05/14/2026
LA HISTERIA COLECTIVA Y EL MIEDO SOCIAL.
Cuando la narrativa y el miedo ganan — el virus Hanta y la lección olvidada del COVID
Con la aparición del nuevo virus Hanta se repite el mismo patrón exacto del COVID-19: las emociones dominan a la razón, y el miedo dirige decisiones políticas y sociales. Se construye un relato simple y aterrador —virus natural, mortal, rápido; y solo las autoridades sanitarias tienen la razón y la solución— que deja de lado datos, estudios y la realidad científica.
Con el COVID fue exactamente igual: la amenaza exagerada, cifras ocultadas, información manipulada. Hoy con el Hanta, el guion es igual; solo cambiaron el nombre del virus y el animal culpable. Lo más grave: que la mayoría no aprendió absolutamente nada, sigue ciega por el miedo y sometida al bombardeo mediático que amplía la alarma sin parar.

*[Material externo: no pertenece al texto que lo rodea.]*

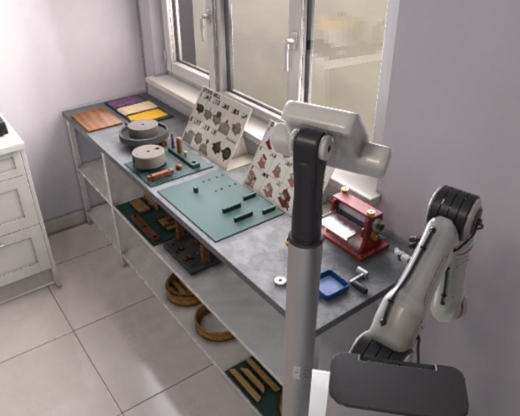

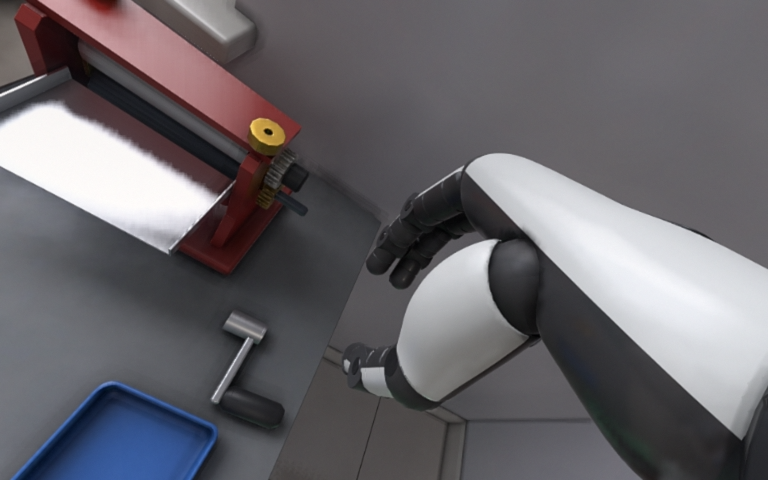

Mecanismos repetidos — ayer y hoy
Estrategia política y sanitaria: Se señala un enemigo claro — una rata/roedor, un virus invisible — para generar alarma y posicionar al Estado y los laboratorios como únicos protectores y salvadores. Se aceptan las restricciones y las pérdidas de libertades no por riesgo real, sino por seguridad inventada, bajo el lema “es por tu salud”.
La realidad distorsionada por los medios: Se exageran los casos, síntomas y brotes; se oculta que la transmisión es baja o nula entre personas. Las noticias constantes y el bombardeo mediático, crean una burbuja de miedo donde lo que se siente vence a los hechos.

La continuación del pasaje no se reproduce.